Selanjutnya, IAIN harus meningkatkan standard belajar mengajar sehingga bisa menghasilkan para alumni berkualitas. Peningkatan standard ini bisa dilakukan dengan memperkuat kualitas dosen, perekrutan calon mahasiswa yang selektif, perbaikan sarana dan prasarana dan cara-cara lainnya yang saya kira sudah menjadi pengetahuan umum bagi pemegang kebijakan di kampus. Perbaikan mutu alumni menjadi catatan penting, karena alumni IAIN tidak bisa hanya menggantungkan diri pada instansi pemerintah dalam memeroleh pekerjaan. Dalam hal ini, menurut saya IAIN tidak hanya cukup membekali mahasiswanya dengan pemahaman yang mendalam tapi juga harus disertai dengan keterampilan umum (seperti, penelitian, menulis, dsb) dan keterampilan khusus yang terkait dengan jurusannya.

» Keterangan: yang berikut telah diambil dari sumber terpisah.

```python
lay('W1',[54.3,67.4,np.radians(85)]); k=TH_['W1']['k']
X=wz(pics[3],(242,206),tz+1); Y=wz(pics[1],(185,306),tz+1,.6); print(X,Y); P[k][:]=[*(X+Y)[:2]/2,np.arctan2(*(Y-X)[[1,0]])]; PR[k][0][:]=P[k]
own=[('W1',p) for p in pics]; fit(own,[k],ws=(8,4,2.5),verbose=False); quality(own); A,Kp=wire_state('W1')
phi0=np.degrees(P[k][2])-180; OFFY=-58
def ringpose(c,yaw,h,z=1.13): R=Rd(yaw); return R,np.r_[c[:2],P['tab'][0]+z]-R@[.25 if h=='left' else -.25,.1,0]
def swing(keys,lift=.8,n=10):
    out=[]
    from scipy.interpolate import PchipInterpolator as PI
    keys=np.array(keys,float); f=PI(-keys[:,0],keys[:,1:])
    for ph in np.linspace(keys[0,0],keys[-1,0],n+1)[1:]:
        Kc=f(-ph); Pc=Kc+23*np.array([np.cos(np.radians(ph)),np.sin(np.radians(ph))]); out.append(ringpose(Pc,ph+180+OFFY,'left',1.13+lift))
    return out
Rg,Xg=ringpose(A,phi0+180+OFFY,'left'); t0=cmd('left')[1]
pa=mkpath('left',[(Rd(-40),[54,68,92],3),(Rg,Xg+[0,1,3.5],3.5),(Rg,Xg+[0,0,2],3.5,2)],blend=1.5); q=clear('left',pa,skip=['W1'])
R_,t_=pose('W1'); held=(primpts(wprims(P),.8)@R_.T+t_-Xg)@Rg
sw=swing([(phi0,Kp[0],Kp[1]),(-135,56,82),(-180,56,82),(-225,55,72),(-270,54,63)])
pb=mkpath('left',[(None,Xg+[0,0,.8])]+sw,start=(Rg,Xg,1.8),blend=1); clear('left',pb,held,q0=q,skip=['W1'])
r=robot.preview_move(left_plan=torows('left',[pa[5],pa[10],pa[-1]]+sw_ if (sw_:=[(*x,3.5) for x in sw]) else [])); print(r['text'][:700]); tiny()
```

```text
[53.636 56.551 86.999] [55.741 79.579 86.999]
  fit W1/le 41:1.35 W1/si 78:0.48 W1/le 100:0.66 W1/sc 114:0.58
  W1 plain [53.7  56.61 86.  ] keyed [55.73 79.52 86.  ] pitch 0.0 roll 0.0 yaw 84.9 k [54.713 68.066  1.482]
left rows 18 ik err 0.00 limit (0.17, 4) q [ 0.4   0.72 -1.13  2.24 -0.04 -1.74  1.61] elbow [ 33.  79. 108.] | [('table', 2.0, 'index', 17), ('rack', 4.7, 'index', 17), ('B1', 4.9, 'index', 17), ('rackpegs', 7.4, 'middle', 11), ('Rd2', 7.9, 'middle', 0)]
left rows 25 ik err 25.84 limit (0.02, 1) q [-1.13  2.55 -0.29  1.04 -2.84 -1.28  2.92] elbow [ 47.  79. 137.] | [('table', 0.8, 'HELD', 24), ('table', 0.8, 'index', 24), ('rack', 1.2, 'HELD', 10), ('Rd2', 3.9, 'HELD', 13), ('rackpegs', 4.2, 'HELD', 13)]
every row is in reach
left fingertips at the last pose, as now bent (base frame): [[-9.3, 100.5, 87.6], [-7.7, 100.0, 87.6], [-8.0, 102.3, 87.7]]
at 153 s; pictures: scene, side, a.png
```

Saya kira IAIN harus menggali kembali ekspektasi masyarakat Aceh terhadap keberadaan institusi ini. Dari penggalian ini nanti akan memunculkan beberapa strategi baru dalam membangun IAIN yang selaras dengan kebutuhan dan kepentingan rakyat Aceh. Eksistensi IAIN tentu tidak bisa dilepaskan dari masyarakat dan jika harapan dari masyarakat tidak digubris maka akan berujung kepada lemahnya kredibilitas IAIN, dan fenomena itu mungkin sedang terjadi.

Akhirnya, selamat berjuang IAIN, semoga keberadaanmu menjadi maslahat bagi Aceh, mahasiswa, dosen, alumni dan rakyat Aceh secara keseluruhan.

* Penulis adalah alumnus IAIN Ar-Raniry Banda Aceh.